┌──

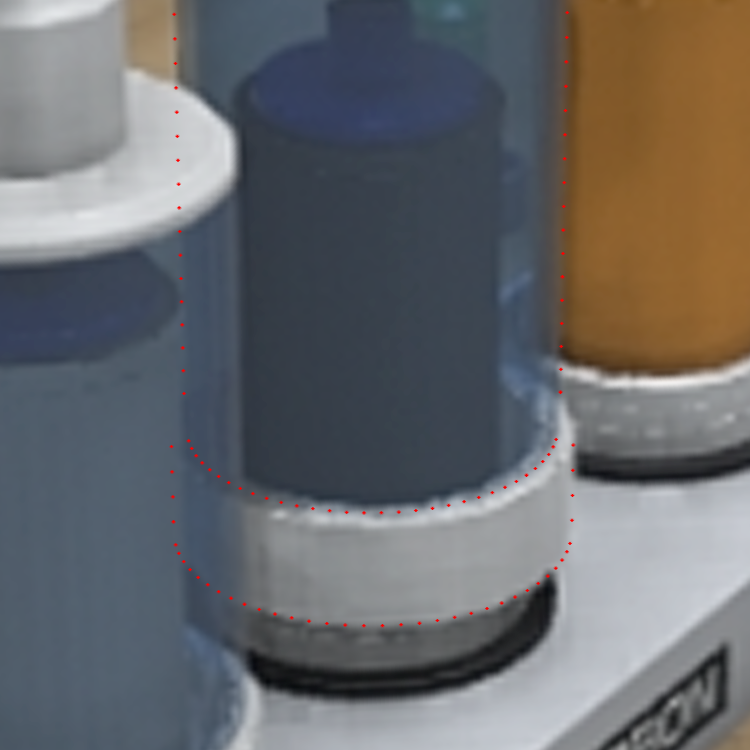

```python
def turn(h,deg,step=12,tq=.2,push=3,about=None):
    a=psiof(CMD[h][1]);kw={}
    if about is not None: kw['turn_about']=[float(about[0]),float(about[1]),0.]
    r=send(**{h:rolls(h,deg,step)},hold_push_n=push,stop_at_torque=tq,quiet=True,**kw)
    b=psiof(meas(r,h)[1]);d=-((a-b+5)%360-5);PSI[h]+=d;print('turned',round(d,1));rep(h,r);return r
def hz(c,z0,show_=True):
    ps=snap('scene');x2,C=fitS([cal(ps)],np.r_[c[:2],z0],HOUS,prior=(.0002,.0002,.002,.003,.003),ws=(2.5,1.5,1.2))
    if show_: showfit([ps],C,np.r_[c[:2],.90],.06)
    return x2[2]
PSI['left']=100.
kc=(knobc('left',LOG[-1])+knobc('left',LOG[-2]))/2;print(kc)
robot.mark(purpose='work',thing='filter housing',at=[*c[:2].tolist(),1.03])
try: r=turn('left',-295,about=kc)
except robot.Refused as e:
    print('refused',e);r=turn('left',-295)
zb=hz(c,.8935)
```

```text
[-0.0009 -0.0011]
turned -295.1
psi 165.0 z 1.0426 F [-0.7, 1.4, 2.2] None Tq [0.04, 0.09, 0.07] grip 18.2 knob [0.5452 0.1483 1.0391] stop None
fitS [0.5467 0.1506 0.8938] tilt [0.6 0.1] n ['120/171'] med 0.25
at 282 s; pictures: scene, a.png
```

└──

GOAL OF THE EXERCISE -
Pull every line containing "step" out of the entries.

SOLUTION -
def turn(h,deg,step=12,tq=.2,push=3,about=None):
    r=send(**{h:rolls(h,deg,step)},hold_push_n=push,stop_at_torque=tq,quiet=True,**kw)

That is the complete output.